Carina taps my shoulder a few times, interrupting my train of thought. “Yes, baby?” I look into her dark blue eyes. Her curly blonde hair is in high, little pigtails.
“Look!” She holds out her precious little hand. A big, ugly oyster sits on her miniature palm.
“Open it!”
She pries the shell open and a tiny little pearl falls into the sand.
Carina squeals with delight and picks up the glimmering pearl.

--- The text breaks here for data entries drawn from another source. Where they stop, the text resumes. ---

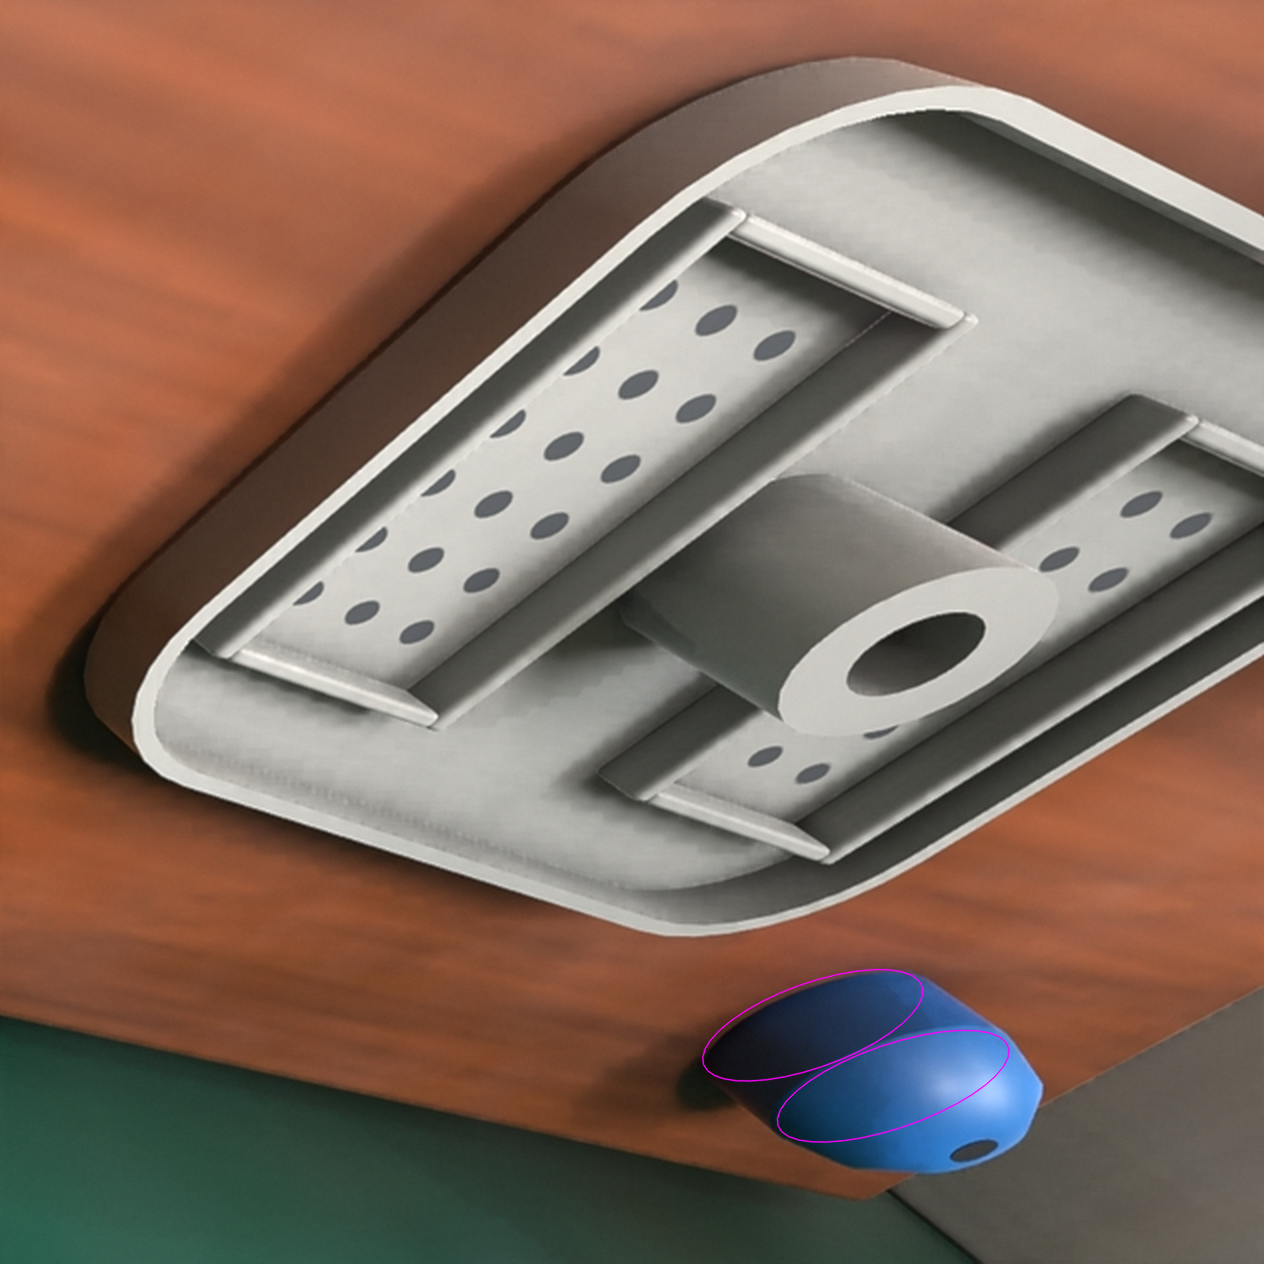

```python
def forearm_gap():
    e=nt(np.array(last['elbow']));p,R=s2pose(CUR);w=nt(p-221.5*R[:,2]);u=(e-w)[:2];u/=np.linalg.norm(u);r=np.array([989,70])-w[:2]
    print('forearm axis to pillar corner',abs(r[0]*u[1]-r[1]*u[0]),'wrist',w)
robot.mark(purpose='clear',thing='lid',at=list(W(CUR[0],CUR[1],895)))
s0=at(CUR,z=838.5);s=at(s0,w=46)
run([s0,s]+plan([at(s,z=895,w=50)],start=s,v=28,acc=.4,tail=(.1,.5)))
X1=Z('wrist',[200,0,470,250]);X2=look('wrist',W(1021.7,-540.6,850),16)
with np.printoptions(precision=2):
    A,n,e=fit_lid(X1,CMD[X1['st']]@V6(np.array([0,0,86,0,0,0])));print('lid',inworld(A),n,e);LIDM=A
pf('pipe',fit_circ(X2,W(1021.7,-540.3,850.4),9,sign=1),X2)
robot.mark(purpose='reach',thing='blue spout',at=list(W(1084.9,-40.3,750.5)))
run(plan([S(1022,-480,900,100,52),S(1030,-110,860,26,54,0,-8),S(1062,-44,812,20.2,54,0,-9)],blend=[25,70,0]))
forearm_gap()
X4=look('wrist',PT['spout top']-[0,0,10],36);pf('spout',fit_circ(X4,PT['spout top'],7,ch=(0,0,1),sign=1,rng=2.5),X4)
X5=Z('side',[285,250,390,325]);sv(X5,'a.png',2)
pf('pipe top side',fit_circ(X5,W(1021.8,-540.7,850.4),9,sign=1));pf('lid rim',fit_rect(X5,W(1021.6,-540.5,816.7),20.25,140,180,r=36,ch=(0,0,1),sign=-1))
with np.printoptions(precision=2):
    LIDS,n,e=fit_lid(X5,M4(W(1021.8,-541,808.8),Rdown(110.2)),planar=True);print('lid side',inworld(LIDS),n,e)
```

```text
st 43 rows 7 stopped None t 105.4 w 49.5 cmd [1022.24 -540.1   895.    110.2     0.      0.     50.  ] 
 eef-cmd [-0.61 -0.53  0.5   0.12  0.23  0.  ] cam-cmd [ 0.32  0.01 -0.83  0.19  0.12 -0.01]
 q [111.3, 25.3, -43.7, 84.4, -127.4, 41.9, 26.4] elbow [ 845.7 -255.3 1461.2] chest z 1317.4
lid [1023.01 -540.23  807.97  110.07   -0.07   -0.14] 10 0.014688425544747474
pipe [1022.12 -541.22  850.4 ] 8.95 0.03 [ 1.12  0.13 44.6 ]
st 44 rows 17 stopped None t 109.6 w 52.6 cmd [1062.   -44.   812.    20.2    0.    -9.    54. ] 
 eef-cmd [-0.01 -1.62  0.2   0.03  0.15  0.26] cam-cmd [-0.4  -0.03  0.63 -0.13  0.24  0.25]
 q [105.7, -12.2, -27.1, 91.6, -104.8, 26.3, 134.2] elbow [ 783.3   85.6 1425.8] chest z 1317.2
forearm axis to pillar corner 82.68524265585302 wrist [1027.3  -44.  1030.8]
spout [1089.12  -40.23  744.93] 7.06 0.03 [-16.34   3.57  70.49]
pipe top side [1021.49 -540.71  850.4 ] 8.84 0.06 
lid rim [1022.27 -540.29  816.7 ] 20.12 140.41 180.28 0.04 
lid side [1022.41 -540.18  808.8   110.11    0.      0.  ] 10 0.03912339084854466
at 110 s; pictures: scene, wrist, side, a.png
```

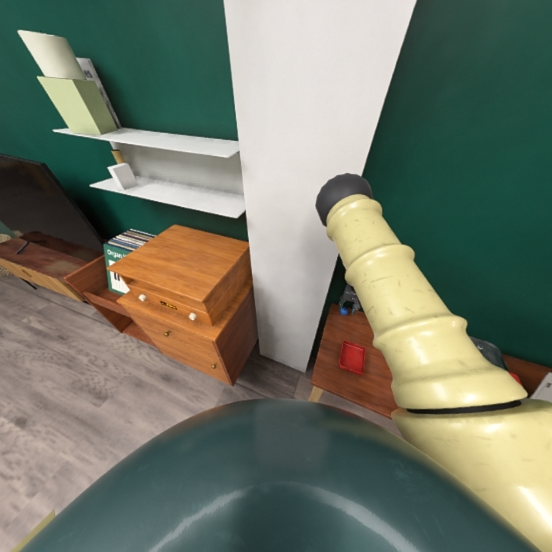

“Your daddy loved pearls. I wore some on our wedding day. Someday, when you meet your prince charming, I’ll give you those pearls and you can wear them on your wedding day.”
“Mama, what was daddy like?”
I swallow the rock in my throat. “Well your daddy was very tall, kinda like you!” I poke her little, button nose. “He had short brown hair and blue eyes. His favorite food was spaghetti and he adored the color yellow.”
“Like our truck?”
“Just like.”
She suddenly runs back down to the beach, right next to the ocean. The water splashes over her toes. She laughs and her smile mimics Allen’s. I look at her and see pure beauty. I will always love my little girl and I will never forget how she came into this world, but it’s also time to move forward.